Due to the distinct characteristic in U.S. corporations where ownership is separate from control, the significance of proper safeguards are even more important. Agency theory is embedded within the system, where managers can run a company in their own interest -- rather than shareholders' interests.
Theoretically, as an agent of the shareholders, the board is afforded the task of monitoring the activities of a company's officers and/or managers and the overall performance of a company. When company performance lags and the officers' and/or managers' fulfillment of their responsibilities becomes contentious, shareholders naturally begin to question such actions, as well as the responsibility of the board to effectively address the performance inefficiencies of the officers and managers they are entrusted to "monitor." When such situations occur, shareholders must assess the true independence of their board representatives and how accountable they are to those they are entrusted to "represent."
In a company, a great deal of power should therefore logically reside with the shareholders, because they elect the board and have a very powerful right as an owner -- their vote.
In fact, the spirit and intent of the securities laws of the 1930s and 1940s was to do exactly this -- protect investors and provide for ample disclosure.

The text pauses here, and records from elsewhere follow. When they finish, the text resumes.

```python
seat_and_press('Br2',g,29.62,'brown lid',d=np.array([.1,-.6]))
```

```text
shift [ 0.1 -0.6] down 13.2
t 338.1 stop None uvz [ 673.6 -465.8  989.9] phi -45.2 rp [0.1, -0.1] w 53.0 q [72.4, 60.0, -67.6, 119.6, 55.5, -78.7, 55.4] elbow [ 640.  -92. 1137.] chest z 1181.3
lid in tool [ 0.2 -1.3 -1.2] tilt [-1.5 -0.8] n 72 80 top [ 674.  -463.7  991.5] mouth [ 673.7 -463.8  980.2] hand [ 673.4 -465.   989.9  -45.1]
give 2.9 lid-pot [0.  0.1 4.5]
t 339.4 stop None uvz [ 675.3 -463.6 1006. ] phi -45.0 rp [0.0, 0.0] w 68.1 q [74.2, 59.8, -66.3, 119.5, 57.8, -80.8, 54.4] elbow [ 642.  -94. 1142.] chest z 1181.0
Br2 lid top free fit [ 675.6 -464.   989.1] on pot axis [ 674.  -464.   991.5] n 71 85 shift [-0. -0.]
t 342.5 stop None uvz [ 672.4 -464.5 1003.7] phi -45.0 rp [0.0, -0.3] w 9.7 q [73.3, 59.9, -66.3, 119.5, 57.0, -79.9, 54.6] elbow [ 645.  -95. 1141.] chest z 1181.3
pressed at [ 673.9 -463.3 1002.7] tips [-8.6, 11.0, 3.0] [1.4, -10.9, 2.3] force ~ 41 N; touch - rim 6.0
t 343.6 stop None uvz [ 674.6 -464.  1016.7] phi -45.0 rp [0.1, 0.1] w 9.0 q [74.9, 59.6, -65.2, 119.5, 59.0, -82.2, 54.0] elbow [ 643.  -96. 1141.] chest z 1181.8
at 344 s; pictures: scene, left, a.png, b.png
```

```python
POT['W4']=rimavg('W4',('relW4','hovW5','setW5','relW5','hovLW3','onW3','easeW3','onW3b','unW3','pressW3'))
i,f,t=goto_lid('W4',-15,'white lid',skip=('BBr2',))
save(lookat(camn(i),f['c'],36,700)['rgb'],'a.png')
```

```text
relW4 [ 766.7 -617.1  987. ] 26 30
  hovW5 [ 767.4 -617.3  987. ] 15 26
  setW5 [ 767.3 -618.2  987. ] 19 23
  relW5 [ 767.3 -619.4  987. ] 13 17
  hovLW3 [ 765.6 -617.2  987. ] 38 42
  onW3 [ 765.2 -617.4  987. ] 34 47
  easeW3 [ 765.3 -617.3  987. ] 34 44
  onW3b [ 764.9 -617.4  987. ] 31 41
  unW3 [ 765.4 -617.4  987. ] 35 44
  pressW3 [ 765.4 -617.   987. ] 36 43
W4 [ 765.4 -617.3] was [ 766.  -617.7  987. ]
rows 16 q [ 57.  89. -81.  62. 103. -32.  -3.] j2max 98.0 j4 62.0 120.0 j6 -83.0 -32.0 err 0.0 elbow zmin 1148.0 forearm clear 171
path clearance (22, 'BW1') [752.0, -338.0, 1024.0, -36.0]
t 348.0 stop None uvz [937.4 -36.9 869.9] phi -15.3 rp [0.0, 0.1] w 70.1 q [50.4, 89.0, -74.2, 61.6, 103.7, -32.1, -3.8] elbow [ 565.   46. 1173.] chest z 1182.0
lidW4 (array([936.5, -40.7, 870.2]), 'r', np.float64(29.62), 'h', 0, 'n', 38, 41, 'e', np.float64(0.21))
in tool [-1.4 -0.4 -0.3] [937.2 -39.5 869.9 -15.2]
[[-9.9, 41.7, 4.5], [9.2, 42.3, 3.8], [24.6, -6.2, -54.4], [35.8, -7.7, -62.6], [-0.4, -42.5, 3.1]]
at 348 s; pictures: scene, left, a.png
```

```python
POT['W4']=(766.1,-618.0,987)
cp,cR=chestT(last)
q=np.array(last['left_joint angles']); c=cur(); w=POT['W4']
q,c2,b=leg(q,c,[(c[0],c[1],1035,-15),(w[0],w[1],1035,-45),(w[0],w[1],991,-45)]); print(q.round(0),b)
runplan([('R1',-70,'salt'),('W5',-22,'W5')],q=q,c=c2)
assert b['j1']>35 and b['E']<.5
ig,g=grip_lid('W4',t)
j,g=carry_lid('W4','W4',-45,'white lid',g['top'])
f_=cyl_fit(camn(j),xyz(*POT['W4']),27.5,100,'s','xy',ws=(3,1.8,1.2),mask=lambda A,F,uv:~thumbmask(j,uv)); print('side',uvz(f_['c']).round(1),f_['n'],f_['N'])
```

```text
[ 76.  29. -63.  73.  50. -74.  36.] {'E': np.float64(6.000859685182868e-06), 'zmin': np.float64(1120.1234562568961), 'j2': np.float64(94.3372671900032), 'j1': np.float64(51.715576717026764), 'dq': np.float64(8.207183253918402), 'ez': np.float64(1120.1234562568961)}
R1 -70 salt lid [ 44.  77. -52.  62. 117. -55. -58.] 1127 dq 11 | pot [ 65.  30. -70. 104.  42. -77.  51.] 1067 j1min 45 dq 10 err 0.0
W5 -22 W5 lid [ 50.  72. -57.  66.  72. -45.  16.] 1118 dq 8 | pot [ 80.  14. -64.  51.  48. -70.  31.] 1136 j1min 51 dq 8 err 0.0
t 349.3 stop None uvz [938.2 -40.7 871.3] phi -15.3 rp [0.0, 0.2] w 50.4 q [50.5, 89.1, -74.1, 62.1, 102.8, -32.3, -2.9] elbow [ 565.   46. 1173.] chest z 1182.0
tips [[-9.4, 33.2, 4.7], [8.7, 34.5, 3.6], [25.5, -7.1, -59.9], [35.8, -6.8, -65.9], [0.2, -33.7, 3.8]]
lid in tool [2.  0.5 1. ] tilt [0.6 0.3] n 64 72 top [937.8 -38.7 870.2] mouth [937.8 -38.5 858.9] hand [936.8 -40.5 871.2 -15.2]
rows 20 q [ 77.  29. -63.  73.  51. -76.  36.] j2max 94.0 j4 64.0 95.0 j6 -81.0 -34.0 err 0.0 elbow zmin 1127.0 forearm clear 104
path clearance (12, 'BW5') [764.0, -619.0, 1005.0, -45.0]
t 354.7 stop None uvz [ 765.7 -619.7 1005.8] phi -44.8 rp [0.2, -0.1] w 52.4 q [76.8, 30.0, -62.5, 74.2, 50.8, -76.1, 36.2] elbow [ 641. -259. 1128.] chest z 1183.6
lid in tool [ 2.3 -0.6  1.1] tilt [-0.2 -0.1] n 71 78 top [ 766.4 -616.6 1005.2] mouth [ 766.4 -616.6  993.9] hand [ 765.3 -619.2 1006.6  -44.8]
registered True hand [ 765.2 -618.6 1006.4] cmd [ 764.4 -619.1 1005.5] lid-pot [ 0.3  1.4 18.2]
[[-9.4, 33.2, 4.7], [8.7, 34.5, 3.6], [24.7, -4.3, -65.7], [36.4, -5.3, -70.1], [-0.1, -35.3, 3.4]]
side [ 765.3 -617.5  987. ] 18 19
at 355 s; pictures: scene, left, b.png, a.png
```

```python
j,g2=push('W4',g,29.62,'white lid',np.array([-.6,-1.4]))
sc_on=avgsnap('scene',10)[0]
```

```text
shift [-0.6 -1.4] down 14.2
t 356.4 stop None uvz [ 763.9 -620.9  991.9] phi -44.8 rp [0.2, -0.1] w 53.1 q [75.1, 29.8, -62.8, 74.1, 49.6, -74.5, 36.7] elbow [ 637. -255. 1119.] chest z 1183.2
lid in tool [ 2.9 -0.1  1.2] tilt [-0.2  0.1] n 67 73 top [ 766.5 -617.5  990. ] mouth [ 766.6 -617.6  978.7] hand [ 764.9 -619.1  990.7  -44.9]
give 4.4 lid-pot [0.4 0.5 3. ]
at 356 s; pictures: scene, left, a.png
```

The truth of the matter though is that shareholders have limited power to intervene and much more should be done to ensure that the investor protectionist intent of the securities and investment company/advisers acts of the 1930s and 1940s are achieved.
What cannot be forgotten is that the same very basic and positive tenets of corporate governance were codified in the securities and investment acts of the 1930s and 1940s. Despite being watered down since their adoption, the basic principles of the legislation point investors in the right direction toward asking the types of questions that they need to examine in order to determine whether the board and management of their investment are doing their best to maximize shareholder value.
What, then, should an investor ask in reviewing the corporate governance of a fund or company in which they are seeking to invest (or in which they are already a shareholder)?
The following are some simple yet revealing questions:
* Is the chairman of the board also the CEO?
* On how many board seats does each member sit?
* How much of the board is comprised of independent members? More than 75 percent?
* How much ownership does each board member hold in the company?
* Are there any interpersonal relationships between management and any of the board members?
* Does a set of published governance principles exist for the board?
* How does the board set the pay for top level management? Is it incentive based on strict performance goals, set by a compensation committee and fully disclosed? Did the board approve overly generous stock options as compensation that will ultimately dilute shareholder value when exercised?
* How much is the board member compensated for their services?
* Is there an audit committee composed only of independent directors (not affiliated at all with the company)? Have any recent restatements been issued or have there been any challenges to the accuracy of the company's financial statements?
While these questions are by no means exhaustive, they are a simple start to getting your homework done on your investments and getting a "gut" feel for what is right or wrong in the board and management structure of a given company.
Simply put, the next time that you receive proxy materials or an annual statement from your investments, do not throw it out. Read it and ask questions. Remember that as a shareholder you have a democratic right that significantly affects the value of your investment.
If you do not understand something contained in those materials or you want to find out further information, call, find out the answers and become active in understanding who and what you have invested in in order to increase the value of your hard-earned money.